井崎正敏『<戦争>と<国家>の語りかた――戦後思想はどこで間違えたのか』(言視舎、2013年)
吉本隆明、丸山真男、日野葦平、大西巨人、大江健三郎、松下圭一などの著述を読み解きながら、戦後日本における戦争責任意識の欠如と国家意識の欠如の相関を問う。戦後思想の初心を吉本隆明に読み込み、吉本が抱えた矛盾と、矛盾を理解せぬまま吉本教信者たちが歩んだ滑稽とを予感させる。日本の戦争と、その反省の上に立ったことになっている戦後民主主義の実相と射程を測量する試みである。
大江健三郎については「第四章 軍国少年の夢 大江健三郎の『戦争』」で、軍国少年の夢をひそかに実現させながら戦後民主主義のオピニオンリーダとして活躍してきた矛盾を探り当てようとする。『取り替え子(チェンジリング)』、『水死』において、「みずからのうよくてききおくを成仏させるという手の込んだ仕掛けをツクリ、オピニオンリーダ大江健三郎の純粋性を確保したのではなかろうか。そのために大江の文学世界はたしかに豊かに深くなったけれども、オピニオンの射程は逆に狭く固定されてしまったのである」という。

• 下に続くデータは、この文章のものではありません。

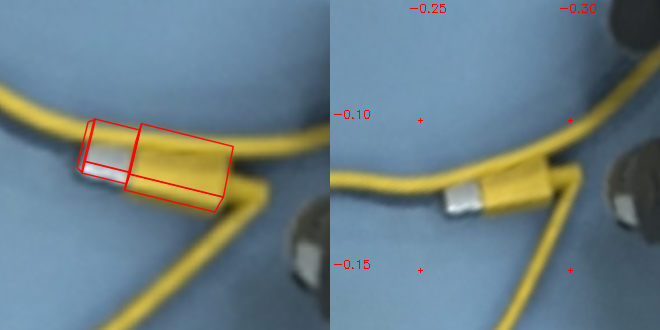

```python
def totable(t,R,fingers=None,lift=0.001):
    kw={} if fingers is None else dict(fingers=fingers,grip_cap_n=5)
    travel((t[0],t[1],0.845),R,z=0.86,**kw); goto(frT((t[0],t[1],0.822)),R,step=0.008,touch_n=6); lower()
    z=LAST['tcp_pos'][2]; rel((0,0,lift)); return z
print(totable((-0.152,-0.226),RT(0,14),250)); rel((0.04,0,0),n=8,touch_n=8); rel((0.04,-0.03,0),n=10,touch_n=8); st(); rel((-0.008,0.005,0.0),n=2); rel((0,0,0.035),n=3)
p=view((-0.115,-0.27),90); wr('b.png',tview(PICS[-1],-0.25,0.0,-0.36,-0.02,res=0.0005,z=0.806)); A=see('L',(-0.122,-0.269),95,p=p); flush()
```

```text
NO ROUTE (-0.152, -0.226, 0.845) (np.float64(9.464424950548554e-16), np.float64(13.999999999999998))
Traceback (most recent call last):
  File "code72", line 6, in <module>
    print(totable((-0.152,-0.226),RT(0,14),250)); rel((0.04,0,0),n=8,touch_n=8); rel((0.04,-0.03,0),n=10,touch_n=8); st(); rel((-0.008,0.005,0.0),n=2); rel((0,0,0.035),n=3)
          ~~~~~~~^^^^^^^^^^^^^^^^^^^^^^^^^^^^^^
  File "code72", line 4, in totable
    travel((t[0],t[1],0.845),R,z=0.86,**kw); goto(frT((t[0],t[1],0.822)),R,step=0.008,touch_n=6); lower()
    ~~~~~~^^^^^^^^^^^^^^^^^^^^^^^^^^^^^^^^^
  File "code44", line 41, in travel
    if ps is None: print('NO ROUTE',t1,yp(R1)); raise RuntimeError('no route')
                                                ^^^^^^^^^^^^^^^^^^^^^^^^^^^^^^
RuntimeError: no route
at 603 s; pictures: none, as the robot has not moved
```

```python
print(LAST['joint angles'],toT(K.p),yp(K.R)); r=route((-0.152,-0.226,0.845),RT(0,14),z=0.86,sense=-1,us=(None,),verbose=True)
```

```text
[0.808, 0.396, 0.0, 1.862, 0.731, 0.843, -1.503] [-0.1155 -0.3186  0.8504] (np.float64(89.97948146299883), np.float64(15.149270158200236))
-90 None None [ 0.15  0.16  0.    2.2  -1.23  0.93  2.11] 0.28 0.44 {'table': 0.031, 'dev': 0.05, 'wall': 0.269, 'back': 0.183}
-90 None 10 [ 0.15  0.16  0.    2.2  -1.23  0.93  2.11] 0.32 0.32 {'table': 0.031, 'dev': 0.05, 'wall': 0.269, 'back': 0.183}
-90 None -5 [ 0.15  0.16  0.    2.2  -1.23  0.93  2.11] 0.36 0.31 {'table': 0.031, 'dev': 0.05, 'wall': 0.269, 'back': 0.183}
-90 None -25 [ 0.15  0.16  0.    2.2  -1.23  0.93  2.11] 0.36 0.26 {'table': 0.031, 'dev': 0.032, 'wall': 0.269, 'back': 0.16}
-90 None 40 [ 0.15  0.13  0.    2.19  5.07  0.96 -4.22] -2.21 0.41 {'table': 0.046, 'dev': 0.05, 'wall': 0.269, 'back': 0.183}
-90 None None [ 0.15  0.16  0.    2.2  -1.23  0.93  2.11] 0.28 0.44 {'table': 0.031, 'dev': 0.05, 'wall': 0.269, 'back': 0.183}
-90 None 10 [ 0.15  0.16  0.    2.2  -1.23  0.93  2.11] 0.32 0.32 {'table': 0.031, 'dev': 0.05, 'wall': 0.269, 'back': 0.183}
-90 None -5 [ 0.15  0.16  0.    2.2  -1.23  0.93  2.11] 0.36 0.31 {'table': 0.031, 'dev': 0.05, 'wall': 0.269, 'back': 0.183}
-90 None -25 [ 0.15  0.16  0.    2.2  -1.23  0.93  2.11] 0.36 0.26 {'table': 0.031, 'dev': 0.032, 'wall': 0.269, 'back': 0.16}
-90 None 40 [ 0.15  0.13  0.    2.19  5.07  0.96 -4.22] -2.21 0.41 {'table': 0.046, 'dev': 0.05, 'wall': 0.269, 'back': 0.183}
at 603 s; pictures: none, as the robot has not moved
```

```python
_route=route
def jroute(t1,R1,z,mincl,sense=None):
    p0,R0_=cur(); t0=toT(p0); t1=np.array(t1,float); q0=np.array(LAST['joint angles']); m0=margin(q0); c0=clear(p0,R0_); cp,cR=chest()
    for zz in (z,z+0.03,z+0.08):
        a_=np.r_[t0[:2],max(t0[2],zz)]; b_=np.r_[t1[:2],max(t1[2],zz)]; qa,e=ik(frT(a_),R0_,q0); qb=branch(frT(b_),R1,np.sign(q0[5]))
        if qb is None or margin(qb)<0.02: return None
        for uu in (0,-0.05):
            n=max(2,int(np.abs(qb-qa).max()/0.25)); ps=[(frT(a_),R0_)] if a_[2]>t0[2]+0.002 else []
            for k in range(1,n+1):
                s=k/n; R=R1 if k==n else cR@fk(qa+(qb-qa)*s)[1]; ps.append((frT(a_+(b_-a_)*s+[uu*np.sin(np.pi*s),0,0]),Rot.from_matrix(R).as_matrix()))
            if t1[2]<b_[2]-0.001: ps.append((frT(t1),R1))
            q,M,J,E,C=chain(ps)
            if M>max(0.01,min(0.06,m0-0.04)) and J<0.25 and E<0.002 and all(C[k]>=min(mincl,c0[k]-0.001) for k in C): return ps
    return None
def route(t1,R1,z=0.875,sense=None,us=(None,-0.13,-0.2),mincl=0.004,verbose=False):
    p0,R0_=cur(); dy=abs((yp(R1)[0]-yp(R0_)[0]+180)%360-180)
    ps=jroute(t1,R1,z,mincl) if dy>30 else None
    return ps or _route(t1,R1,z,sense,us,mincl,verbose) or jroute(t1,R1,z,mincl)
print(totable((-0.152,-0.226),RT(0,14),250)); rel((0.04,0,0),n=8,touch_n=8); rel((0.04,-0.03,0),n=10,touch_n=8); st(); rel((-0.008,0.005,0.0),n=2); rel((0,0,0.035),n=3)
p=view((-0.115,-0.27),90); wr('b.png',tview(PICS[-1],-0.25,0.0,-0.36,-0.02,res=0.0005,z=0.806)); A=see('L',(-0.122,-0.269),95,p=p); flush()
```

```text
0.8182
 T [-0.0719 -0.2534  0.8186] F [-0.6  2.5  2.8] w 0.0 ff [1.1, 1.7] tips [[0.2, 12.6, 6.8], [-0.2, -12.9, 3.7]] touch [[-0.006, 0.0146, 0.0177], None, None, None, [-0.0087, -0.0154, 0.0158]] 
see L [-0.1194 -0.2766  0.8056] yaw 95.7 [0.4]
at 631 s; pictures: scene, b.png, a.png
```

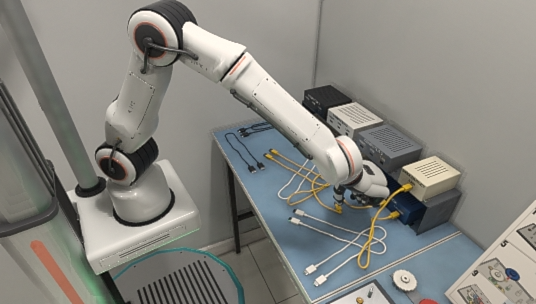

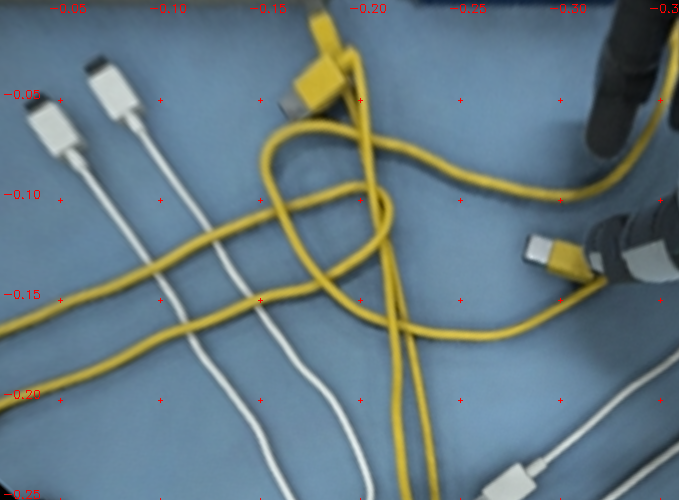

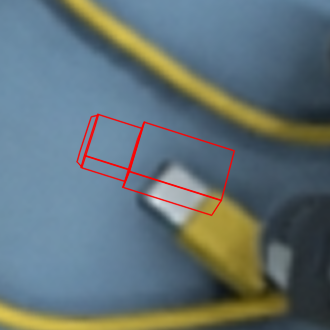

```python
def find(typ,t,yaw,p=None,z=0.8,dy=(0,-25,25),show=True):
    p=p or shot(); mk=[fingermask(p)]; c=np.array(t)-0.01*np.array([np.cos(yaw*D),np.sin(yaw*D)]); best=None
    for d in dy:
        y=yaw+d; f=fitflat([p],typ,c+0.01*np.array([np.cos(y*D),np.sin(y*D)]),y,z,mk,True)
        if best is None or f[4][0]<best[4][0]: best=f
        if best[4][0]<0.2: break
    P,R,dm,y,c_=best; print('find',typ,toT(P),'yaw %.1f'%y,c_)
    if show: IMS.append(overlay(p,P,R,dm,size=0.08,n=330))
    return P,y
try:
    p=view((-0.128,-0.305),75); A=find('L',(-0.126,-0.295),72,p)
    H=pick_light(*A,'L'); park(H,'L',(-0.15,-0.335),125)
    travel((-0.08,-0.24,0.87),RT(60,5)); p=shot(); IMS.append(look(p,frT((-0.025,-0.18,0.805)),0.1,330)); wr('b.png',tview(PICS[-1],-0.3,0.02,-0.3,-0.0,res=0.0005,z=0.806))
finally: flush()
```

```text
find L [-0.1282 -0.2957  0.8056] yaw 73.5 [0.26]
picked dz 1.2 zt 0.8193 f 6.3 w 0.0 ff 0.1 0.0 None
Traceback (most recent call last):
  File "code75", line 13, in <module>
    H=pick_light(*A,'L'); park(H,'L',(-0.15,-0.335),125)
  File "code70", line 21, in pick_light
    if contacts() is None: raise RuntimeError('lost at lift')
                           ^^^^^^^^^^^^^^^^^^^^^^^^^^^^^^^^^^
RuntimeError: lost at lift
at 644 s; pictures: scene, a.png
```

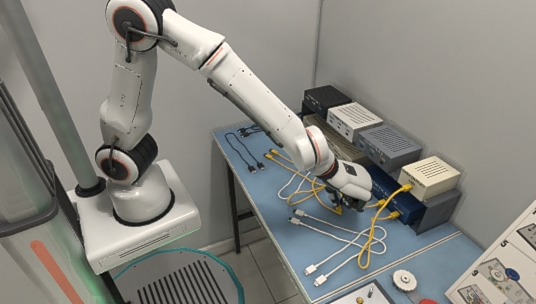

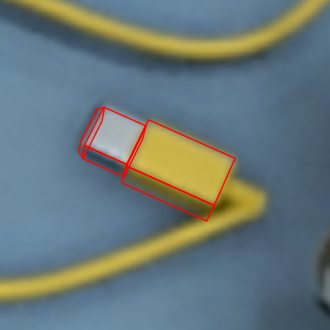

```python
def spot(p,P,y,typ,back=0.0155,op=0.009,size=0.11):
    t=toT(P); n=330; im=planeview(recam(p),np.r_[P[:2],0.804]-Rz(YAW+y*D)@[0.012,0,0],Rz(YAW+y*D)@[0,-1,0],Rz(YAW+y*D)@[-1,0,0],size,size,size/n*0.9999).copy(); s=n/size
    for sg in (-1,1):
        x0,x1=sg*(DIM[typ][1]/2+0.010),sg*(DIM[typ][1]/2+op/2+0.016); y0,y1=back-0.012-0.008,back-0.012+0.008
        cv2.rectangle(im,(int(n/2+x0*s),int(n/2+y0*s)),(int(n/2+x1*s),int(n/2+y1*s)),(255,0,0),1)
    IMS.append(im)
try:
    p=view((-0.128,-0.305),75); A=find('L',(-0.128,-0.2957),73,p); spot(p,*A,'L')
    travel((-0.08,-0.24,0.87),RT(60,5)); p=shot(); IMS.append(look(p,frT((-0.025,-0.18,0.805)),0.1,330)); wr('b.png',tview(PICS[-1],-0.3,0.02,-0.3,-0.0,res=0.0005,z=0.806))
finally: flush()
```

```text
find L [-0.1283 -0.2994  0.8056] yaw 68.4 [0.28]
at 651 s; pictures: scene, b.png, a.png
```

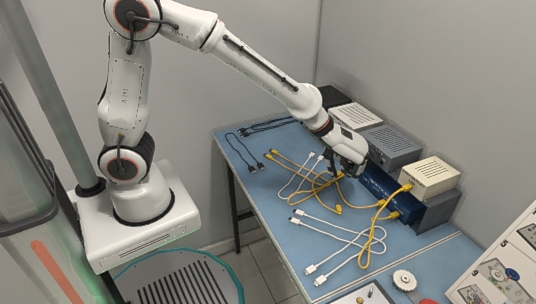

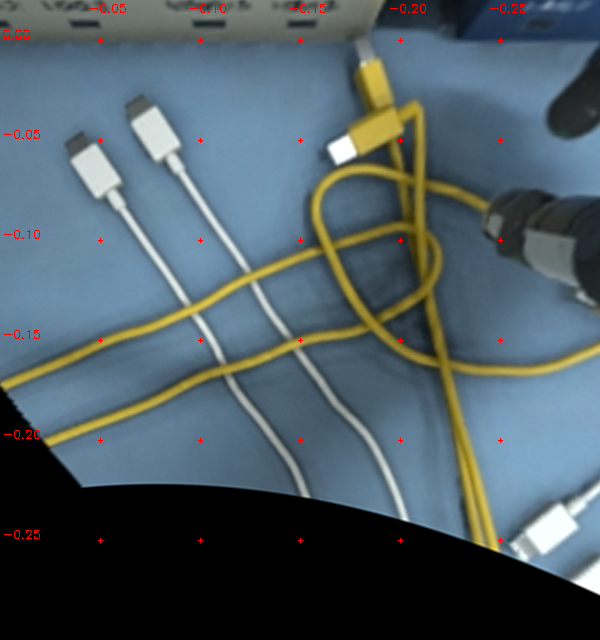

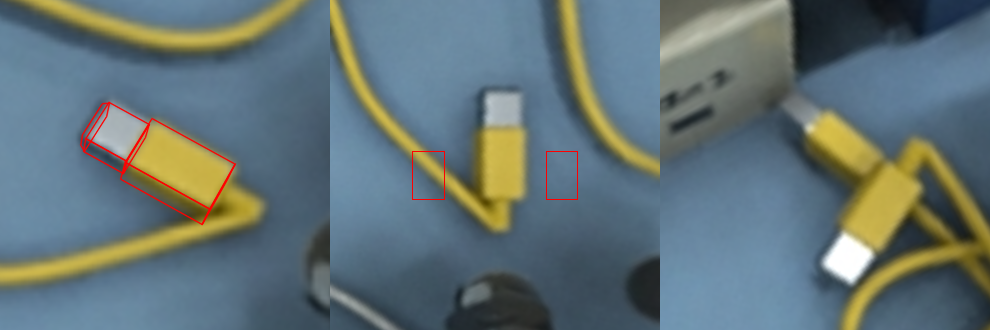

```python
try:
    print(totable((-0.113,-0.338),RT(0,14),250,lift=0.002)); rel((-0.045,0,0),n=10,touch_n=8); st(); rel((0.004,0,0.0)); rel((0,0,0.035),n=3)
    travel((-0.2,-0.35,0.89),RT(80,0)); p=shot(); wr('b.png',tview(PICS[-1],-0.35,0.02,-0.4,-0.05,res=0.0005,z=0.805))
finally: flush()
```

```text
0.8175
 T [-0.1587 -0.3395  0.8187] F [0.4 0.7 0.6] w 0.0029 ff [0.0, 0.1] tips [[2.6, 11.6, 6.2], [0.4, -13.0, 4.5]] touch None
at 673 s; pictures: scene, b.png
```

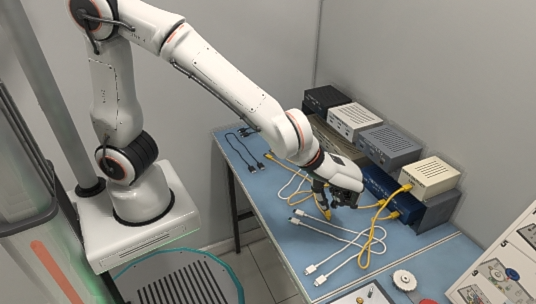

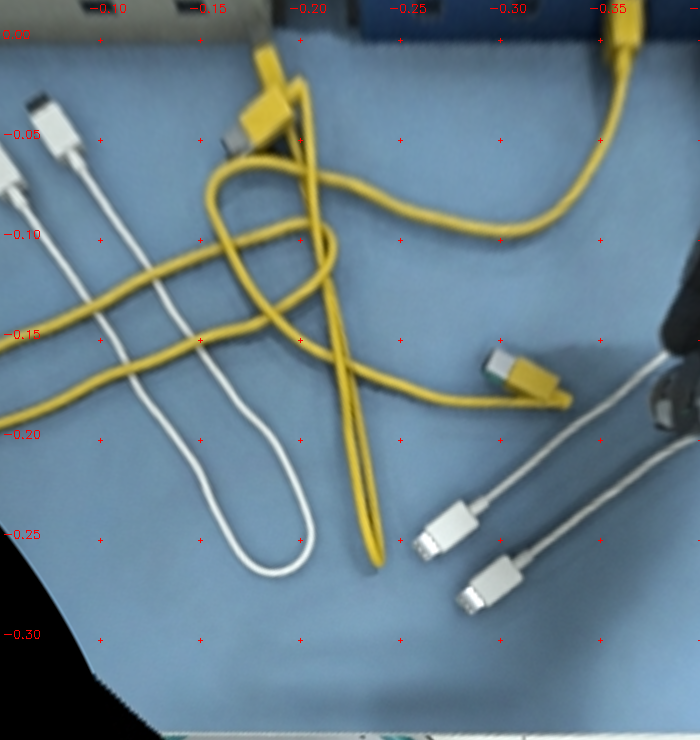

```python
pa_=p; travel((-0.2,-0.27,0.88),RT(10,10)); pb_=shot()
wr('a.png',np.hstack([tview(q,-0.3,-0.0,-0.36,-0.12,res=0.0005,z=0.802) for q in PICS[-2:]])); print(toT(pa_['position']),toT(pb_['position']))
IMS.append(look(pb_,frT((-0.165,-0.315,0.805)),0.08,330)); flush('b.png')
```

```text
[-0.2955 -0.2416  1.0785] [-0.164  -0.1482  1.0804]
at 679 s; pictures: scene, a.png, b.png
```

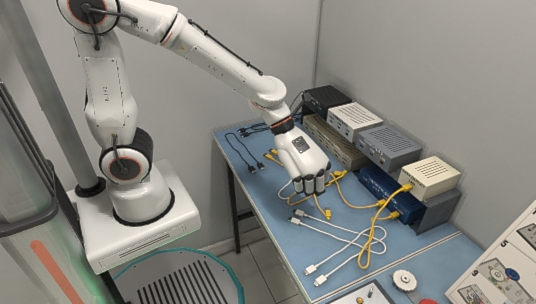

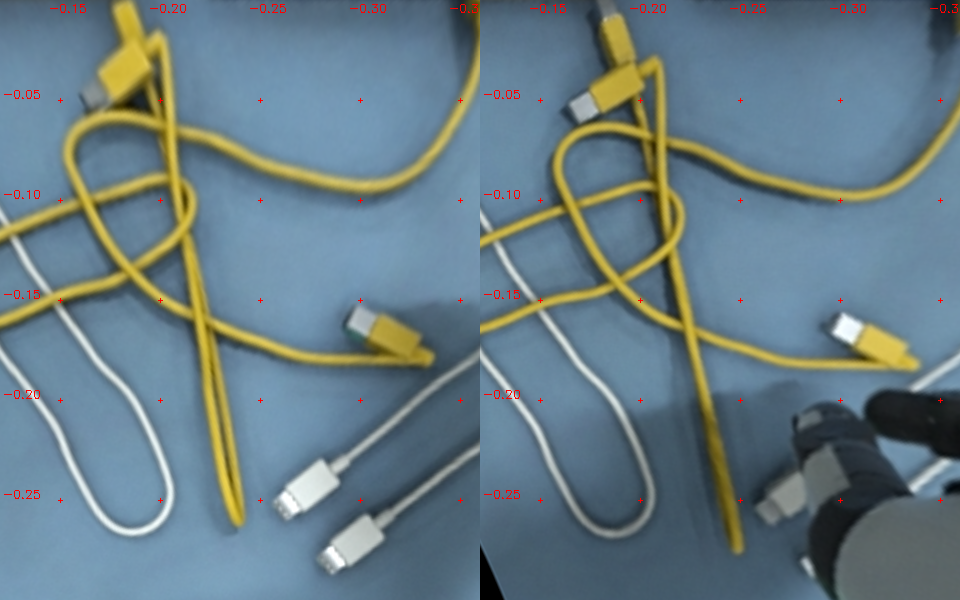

他方、「第五章 大日本帝国V.S.『村=国家=小宇宙』大江健三郎の『国家』」で、『万延元年のフットボール』、『同時代ゲーム』を素材に、「共同幻想」に対するに「共同幻想」で勝負はつくのか?と問い、吉本の発想からすれば、大江の戦略ははじめから蹉跌の運命にあったと見る。「大江が描きつづけた四国山中の幕末・明治の一揆には、小さな共同体という基盤があった。しかし現代の一揆主義には、ただ児戯に類するこけおどしの想像力があるだけなのである」と切り捨てる。大江における、「父と子」(大江の父、大江、息子)の物語の変遷、核時代との闘いの思想拠点としての四国の山の奥、近代に対置するべく構成された前近代=未来、これらを基軸に展開していった想像力の限界を著者は指摘している。そこに戦後思想の限界を見る形で、である。著者は、その限界を超えるために松下圭一の市民自治を持ち出しているが、果たして乗越えは可能だろうか。